Много сил, нервов и времени отбирала у него, как он сам говорил, кинохалтура. Дневник пронизан отчаянием: когда

672

же это закончится, и когда можно будет сесть за настоящую прозу!? А она, эта проза, незаметно для Нагибина писалась в дневник. Точно так же, как упоминавшиеся мною повести, из дневника для публикации (в 1991 г. Нагибин выпустил книжку за свой счет) были извлечены очерки о Галиче и о Мандельштаме (в настоящем издании они даются в конце)… Разговорились как-то о зависти.

– А вам, интересно, зависть была присуща?- спросил я.

– Зависть? – переспросил Нагибин и твердо сказал: – Абсолютно нет! Из многих дурных качеств, которые есть во мне, Господь меня помиловал в одном, не самом главном, я не ревнив. И начисто лишен зависти. Вы знаете, это даже очень интересно. Вот тут я перечитал «Пастуха и пастушку» Астафьева. Я вообще очень люблю его, дружил с ним. И у меня возникло чувство гордости, как будто я сам написал. Так у меня не раз бывало. Во, идиот! Ты не смог так написать, а они смогли. А у меня не радость, не наслаждение, а наряду с этим появляется чувство гордости. Я стал думать. Придумал я следующее. Помимо индивидуального творчества, существует некое коллективное творчество, как есть коллективное подсознание, как есть коллективное сознание. Но это от тебя не зависит. Но тут все равно, если ты все-таки писатель, а не просто человек, марающий бумагу или живущий на это, оттого, что ты, значит, ковыряешься в словах: если в тебе это есть, то все равно в какой-то мере ты влияешь на все, как и на тебя влияет. Вы знаете, тут очень интересная вещь. Почему так трудно обнаружить подражание кому-то? Я хорошо помню, когда Юрий Казаков, а я помог ему, не в писаниях, разумеется, а с самого начала,- он был готов как писатель,- а просто первопечатно, пробил его первую публикацию,- а это самое трудное, что есть, вот, и мы с ним очень дружили, а потом я написал о нем рецензию, причем на долгое время это была единственная похвальная рецензия – его чудовищно приняли в штыки, ругали, унижали – я написал о нем очень хорошо, но про один рассказ, кажется, «Голубое и зеленое», что ли, что он не является его рассказом, что это Гамсун, вылитый Гамсун.

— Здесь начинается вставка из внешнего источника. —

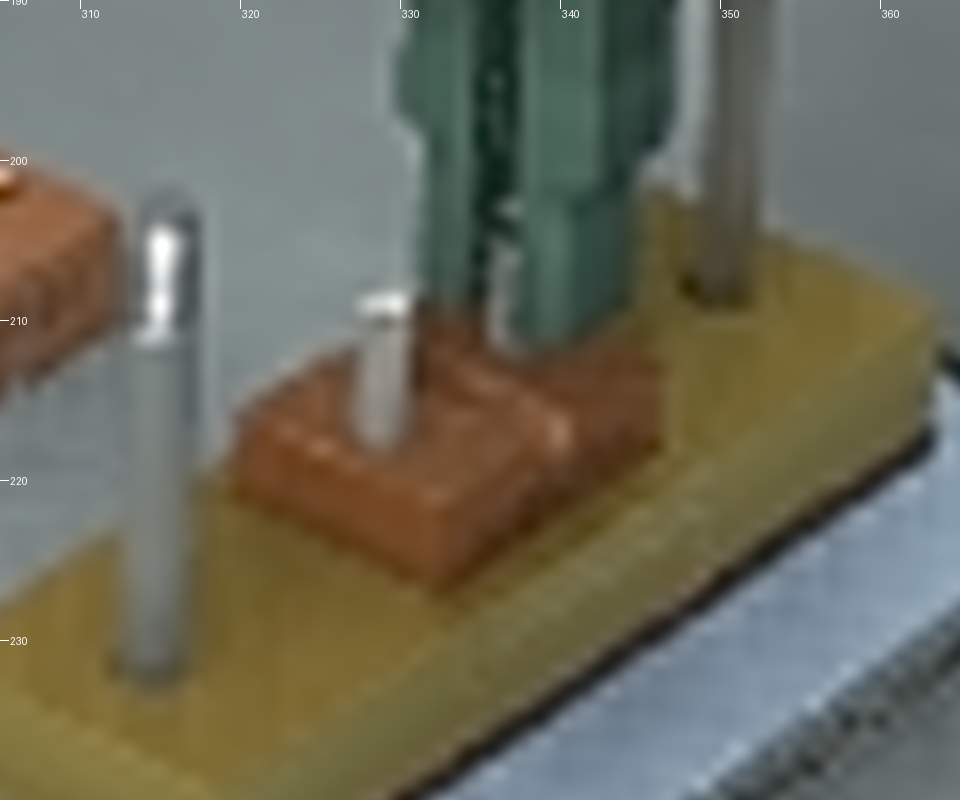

Юра мне сказал, заикаясь как всегда: «Ста-арик, ты при-идумал… Я Га-амсуна не чи-итал». Я говорю: «А я верю, что ты не читал. Но ты читал других писателей, у которых заложен стиль Гамсуна. Потом он есть как бы в воздухе. Это тайна. Мы не знаем, что делать». Казаков был очень удивлен, потому что ему многие говорили, что он похож на Бунина.